Christian Ethics in a Modern World: Parallels from the Days of Noah to Contemporary Biomedical Dilemmas

(Part 4 of a 5-Part Series – Christian Ethics Conference, Carryduff Free Presbyterian Church, February 2008)

Part 1: Adultery
Part 2: Abortion
Part 3: Euthanasia
Part 4: Stem Cell Research
Part 5: Homosexuality

Preacher: Dr Lindsay Wilson

Overview of the Conference and Speaker Background

In February 2008, Carryduff Free Presbyterian Church in County Down, Northern Ireland, hosted a landmark five-part Christian Ethics Conference. This series was a deliberate response to the accelerating moral and scientific challenges of the early 21st century, including debates over abortion, euthanasia, human origins, and emerging biotechnologies such as cloning, stem cell research, and in vitro fertilisation (IVF). The Free Presbyterian Church of Ulster, founded in 1951 under the leadership of Rev. Ian Paisley, has long emphasised biblical inerrancy, Reformed theology, the doctrines of grace, and strict separation from ecumenism and compromise. The conference embodied this commitment, equipping believers to confront contemporary issues with unwavering scriptural authority.

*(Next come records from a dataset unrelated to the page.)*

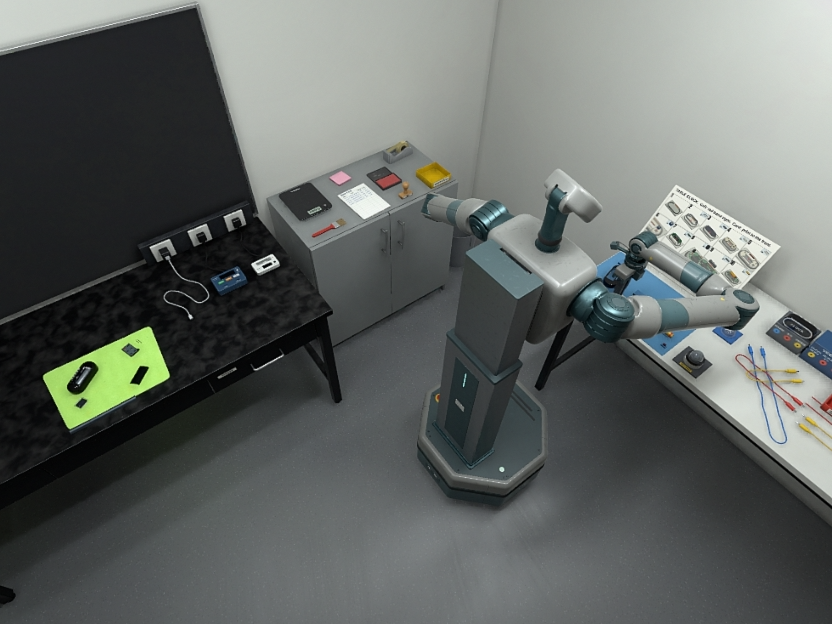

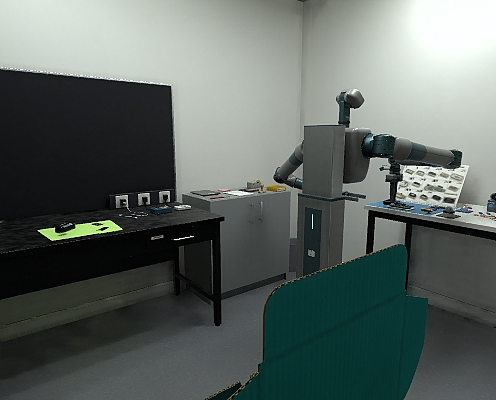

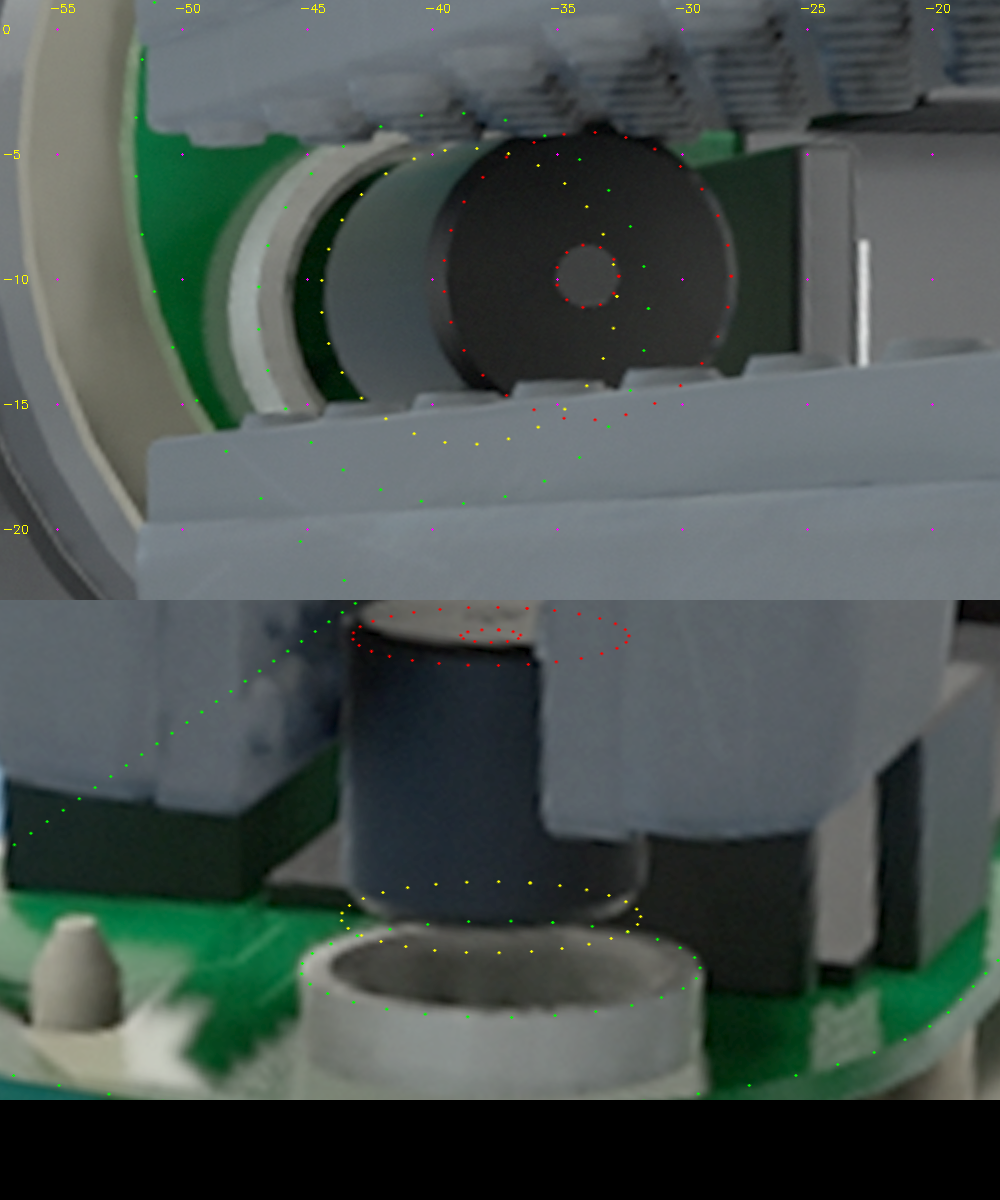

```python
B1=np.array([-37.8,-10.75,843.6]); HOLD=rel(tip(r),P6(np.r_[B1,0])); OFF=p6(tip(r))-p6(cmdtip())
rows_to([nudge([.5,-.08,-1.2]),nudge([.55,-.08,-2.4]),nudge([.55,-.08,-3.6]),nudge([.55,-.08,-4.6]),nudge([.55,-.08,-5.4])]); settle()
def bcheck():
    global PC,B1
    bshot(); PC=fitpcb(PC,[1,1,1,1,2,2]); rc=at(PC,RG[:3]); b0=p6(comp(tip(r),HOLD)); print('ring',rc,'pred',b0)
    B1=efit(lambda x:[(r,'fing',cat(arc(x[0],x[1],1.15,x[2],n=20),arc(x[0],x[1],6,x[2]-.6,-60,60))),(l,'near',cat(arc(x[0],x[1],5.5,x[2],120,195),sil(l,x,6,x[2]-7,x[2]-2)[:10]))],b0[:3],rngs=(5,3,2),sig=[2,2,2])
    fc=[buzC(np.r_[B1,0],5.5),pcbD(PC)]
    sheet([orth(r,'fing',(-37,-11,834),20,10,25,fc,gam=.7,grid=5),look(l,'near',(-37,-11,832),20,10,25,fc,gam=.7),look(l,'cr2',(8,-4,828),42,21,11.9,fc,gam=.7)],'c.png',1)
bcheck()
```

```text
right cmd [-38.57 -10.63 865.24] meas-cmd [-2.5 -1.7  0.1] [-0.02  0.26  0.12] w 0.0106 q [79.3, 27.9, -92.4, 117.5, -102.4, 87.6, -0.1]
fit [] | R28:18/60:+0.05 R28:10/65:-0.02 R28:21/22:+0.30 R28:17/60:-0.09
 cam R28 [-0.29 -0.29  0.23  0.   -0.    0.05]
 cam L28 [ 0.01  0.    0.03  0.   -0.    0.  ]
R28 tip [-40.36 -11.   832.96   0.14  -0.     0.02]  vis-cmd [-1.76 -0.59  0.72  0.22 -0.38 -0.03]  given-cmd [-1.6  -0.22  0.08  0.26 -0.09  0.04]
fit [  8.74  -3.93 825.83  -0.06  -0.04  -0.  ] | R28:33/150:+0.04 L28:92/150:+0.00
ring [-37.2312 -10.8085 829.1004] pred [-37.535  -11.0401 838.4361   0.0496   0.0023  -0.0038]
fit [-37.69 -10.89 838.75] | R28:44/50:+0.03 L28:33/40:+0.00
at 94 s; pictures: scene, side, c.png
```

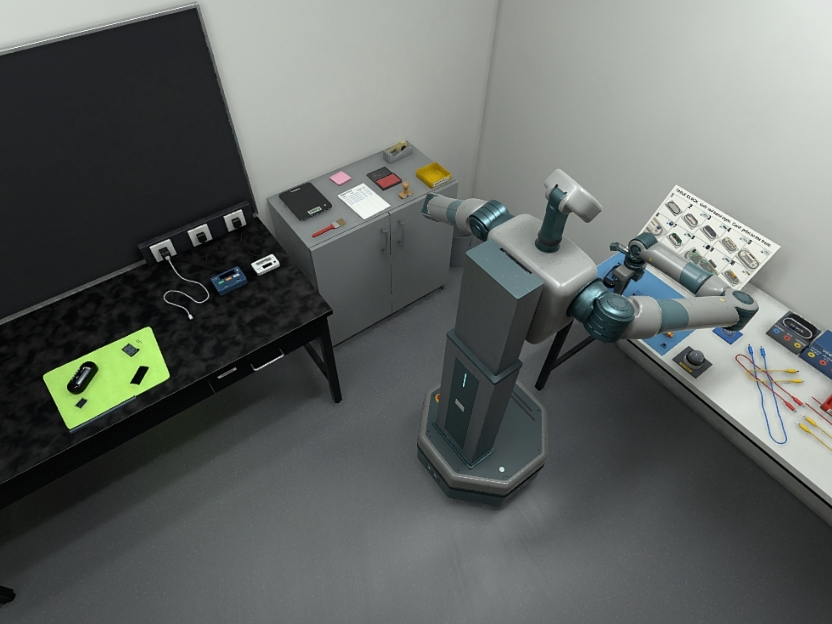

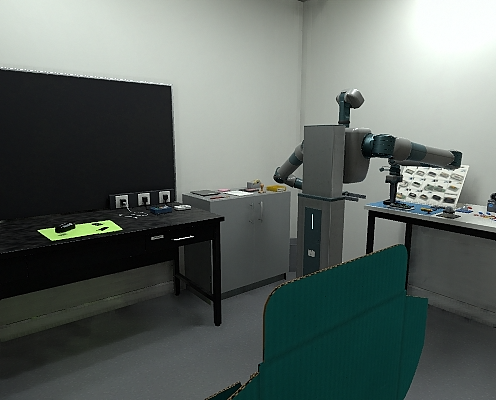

The gatherings took place over several evenings in the church’s modest yet fervent setting, with each session building progressively on biblical foundations. Earlier parts, including messages by Rev. David McLaughlin on adultery (from Mark 6:14-29) and the sanctity of life from Psalm 139, laid the groundwork by affirming that human life begins at conception and carries inherent divine value. Dr Lindsay Wilson’s session on the fourth evening served as a pivotal application of these principles to advanced biomedical practices, using Genesis chapter 6 as a prophetic mirror to modern society.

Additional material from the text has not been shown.